知らず知らずのうちに、過去の枠組みによって思考のパターンの外側で考えることで、これまで考えに至らなかった目的へのベストな選択肢を発想したり、より柔軟なアイデアを想起することができます。

ゼロベース思考の2つのメリット
  1. イノベーティブな発想ができる
    物事の「新しい軸、切り口。、捉え方活用法」を見つけるようなイノベーションは、
    「これまで○○であったから△△である」といった昔の経験則の先にあるのではなく、
    既存の枠組みの外側にあるケースがほとんどです。
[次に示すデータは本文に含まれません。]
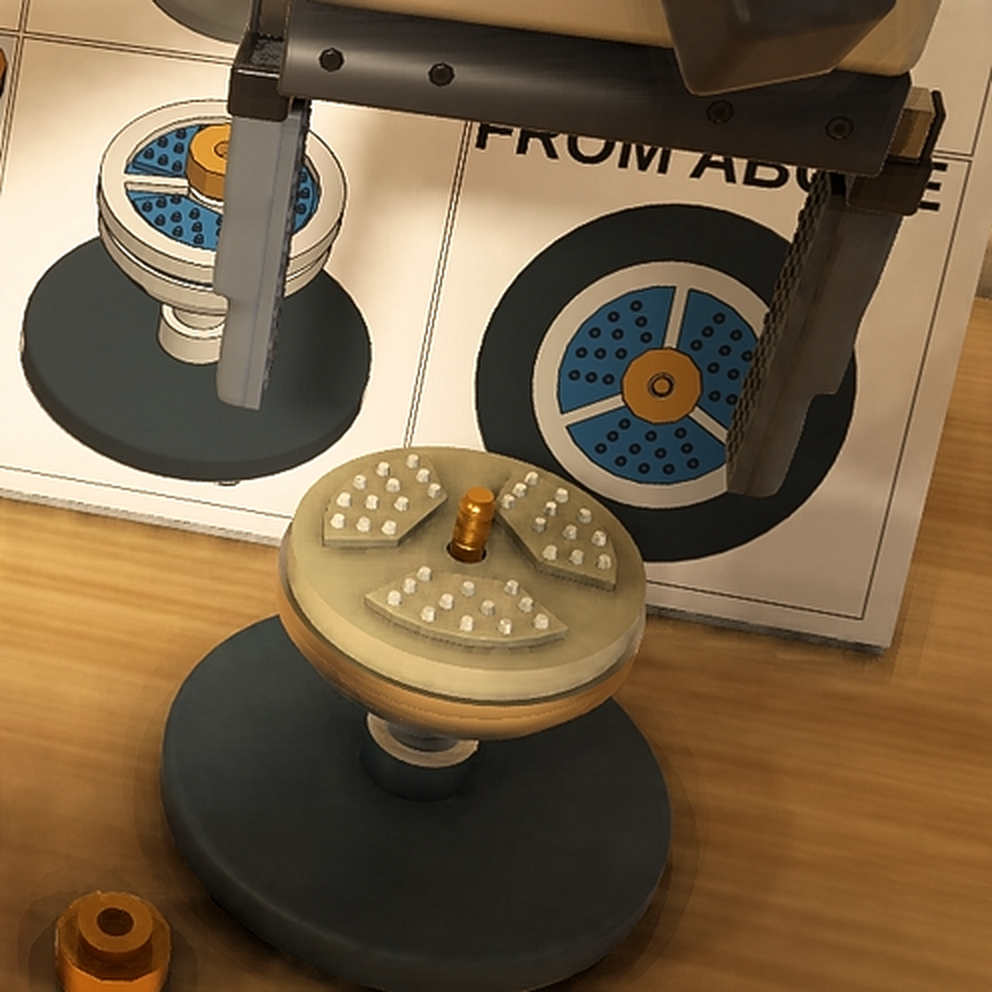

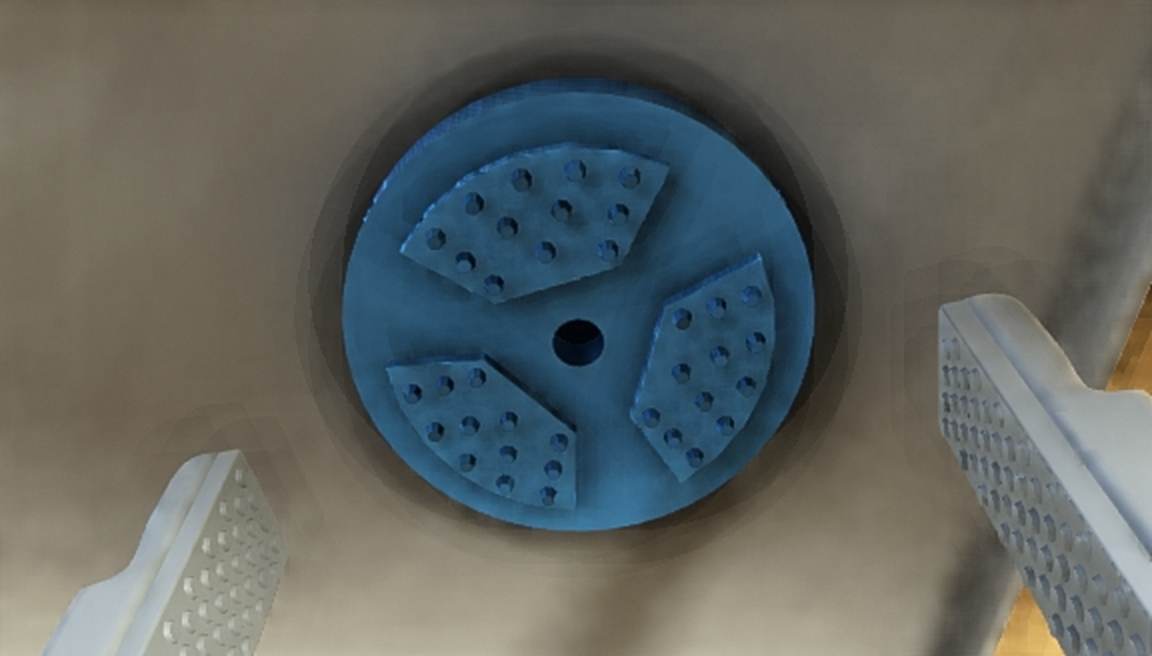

利益を出す、新商品を企画するといったゼロからイチを生み出すような柔軟な発想ができます。
  2. 問題と解決策の本質的な理解スピードが増す
    製造業でよく言われるような「なぜなぜ分析」(事象の因果関係を掘り下げ、真因を導く分析手法)も非常に有効な手法ですが、過去を遡って原因を探るアプローチの場合、対策は過去の延長線となる場合が多く、思考が事実から積み上げるボトムアップ型となり改善はできても、新たな考えは生み出されにくいように思います。
    それに対してゼロベース思考では問題に対して「そもそも何のため?」を考えるため既存の枠組みから作った仮説ではため、目的達成のための仮説を立てやすく、問題解決を短い時間で本質へ近づけるケースがあります。
ゼロベース思考の使い方
  1. 目的をはっきりさせる
    例えば、上司に言われたこと、家族に言われたことを達成するのが目的ではなく、
    真の目的は何か?を自身が腹落ちするまで熟考する
  2. 既存の枠組みを無視して解決策を考える
    これまでの経緯やルールなどを理解はしておく必要はありますが、
    それらは一旦無視し、白紙の状態で目的を達成するためにはどうするべきかを考える。
    考え方のテクニックとして仮説思考、MECE、ロジックツリーなどが活用できます。
  3. 問題の解決策を検証
    一旦出してみた解決策を仮説とし、試せることは実証し、評価を繰り返す

「既存の枠組みの外側で考える」ということが重要です。

ゼロベースで思考するヒトの特徴

ゼロベースで思考することが習慣的になっているヒトの特徴は以下があります。

  • 「そもそも~」を常に考えている
  • 他の可能性がないかを常に考えている
  • ルーティンワークを嫌う
  • 一歩下がって俯瞰した目線で物事を見ている

既存の枠組みの内側のルールには従いつつも、常に既存の枠組みを疑い、検証をするクセがあります。時には既存の枠組みを否定するような考えにも至るので
既存の枠組みを大事にしているヒトとのコミュニケーションは配慮しておこなう必要があります。

最後に

「今まで○○だったから、△△をすべき」という発想は必ずしも最善ではないことがあります。現代では特に顕著になってきていると思います。
達成したい目的に対して、過去の枠組みをすべて取っ払って「何が最善か?」を考えるゼロベース思考をぜひ仕事やプライベートで活用してみてください。